Options may be granted to Employees and Consultants at any time and from time to
time as determined by the Committee in its sole discretion. The Committee, in
its sole discretion, shall determine the number of Shares subject to each
Option, provided that during any Fiscal Year, no Participant shall be granted
Options covering more than 350,000 Shares. The Committee may grant Incentive
Stock Options, Nonqualified Stock Options, or a combination thereof.

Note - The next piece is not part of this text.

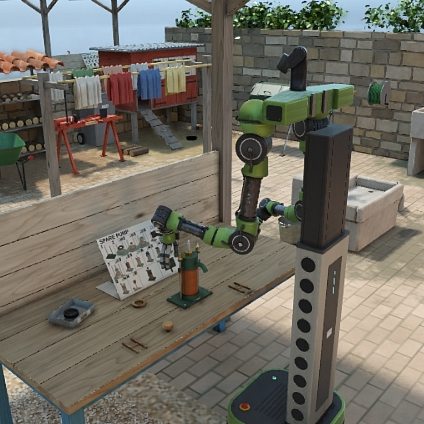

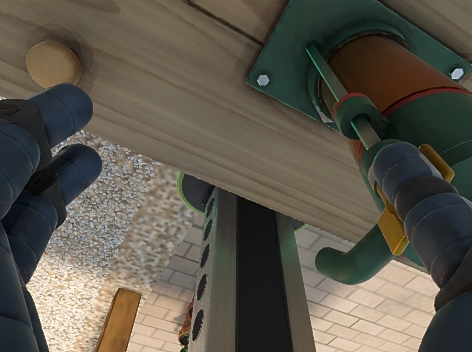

5.2 Award Agreement. Each Option shall be evidenced by an Award
Agreement that shall specify the Exercise Price, the expiration date of the
Option, the number of Shares to which the Option pertains, any conditions to
exercise of the Option, and such other terms and conditions as the Committee, in
its discretion, shall determine. The Award Agreement shall also specify whether
the Option is intended to be an Incentive Stock Option or a Nonqualified Stock
Option.
5.3 Exercise Price. Subject to the provisions of this Section 5.3, the
Exercise Price for each Option shall be determined by the Committee in its sole
discretion.
5.3.1 Nonqualified Stock Options. In the case of a Nonqualified Stock
Option, the Exercise Price shall be not less than one hundred percent (100%) of
the Fair Market Value of a Share on the Grant Date.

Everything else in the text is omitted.